I just had a call with a shelter to discuss a new operations model they are considering. One of the committee members politely admonished that he was quite capable of processing one word or one sentence answers. And I love giving them, when it’s possible. But this committee member was asking questions about operations models that were akin to, “What is the meaning of life?” or “Does bleu cheese smell bad?”
Sometimes the answer is extremely complex and require a “Yes, but….” And the “but” requires a LOT of explaining. Sometimes the answer is dependent or qualified. “I like the smell of bleu cheese, but others do not, it’s a matter of taste.” It smell good or bad is too simplistic an answer.
Animal shelters have begun more effectively grappling with complex issues. For example, when I started over twenty years ago, the answer to whether pit bulls should be put up for adoption was a flat, “No”. One word answer, all day long. The false choice offered was that the only alternative to “no” was “yes”. In fact, this is the choice still offered by many on both sides of the answer.

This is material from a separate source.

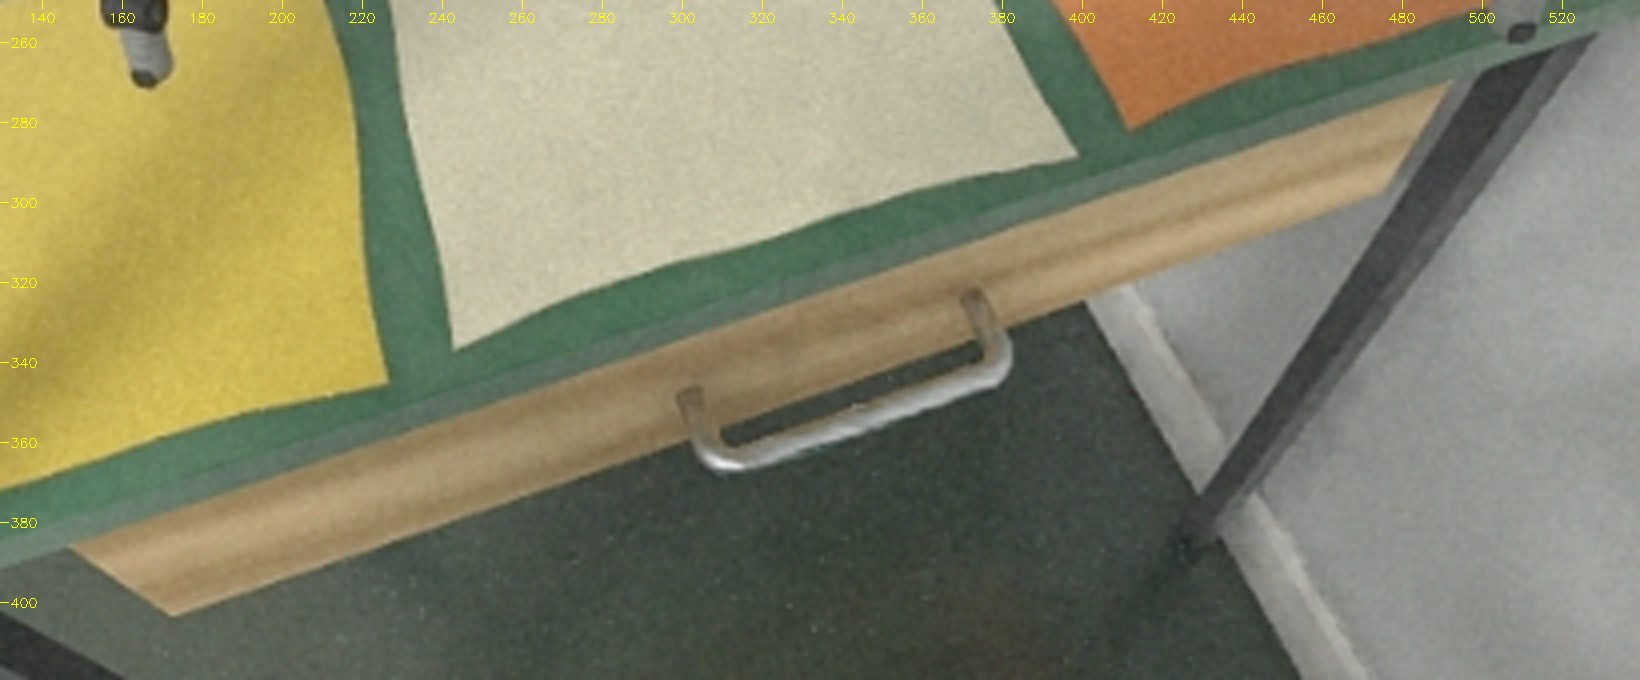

Of course, the answer is, “It depends. It depends on the dog, the adopter, the family, the history, the community, the competence of the adoption technician….” That’s also the complex answer for whether Labradors or Chihuahuas should be adopted. It’s a gray, verbose world.

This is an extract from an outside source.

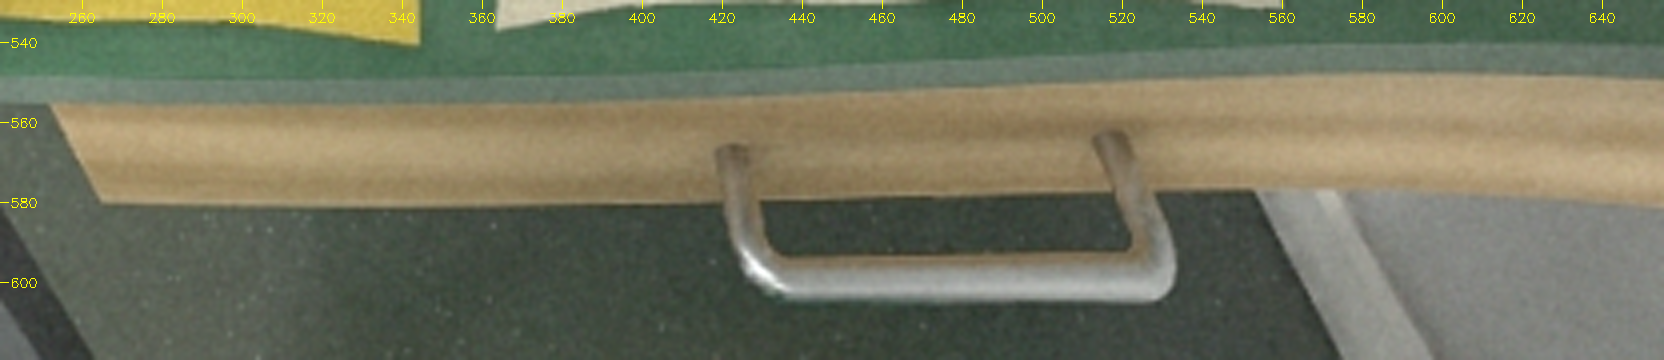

When asked, “Couldn’t we just apply management model X to the current operations instead of making an investment in future operations that are different,” My answer was both yes, no, and long, with multiple analogies. There we a lot of moving parts and when you are talking about millions of dollars and thousands of animals, a one word answer is the wrong answer to give.
I will admit that I also tend to answer what will or should be the next question while answering the first or answering the question that should have been asked. That can probably be annoying. But why waste time and language on an incomplete answer or an answer which doesn’t really move things along? We’ve got words, we should use them.
When someone asks, “Is that Pit Bull up for adoption?” I’m going to continue to answer the question they are really asking: “Can I adopt this Pit Bull?” Well, that might be a completely different answer.
And when someone asks me if I can distill complex, highly variable outcomes based on diverse inputs and expectations, I’m going to give them the long answer it deserves. Unless I give them the short answer it deserves. No. I can’t do that.
But if you want the long and correct answer, listen carefully, and try to keep up. Because I’m quite capable of processing and transmitting complex and comprehensive ones.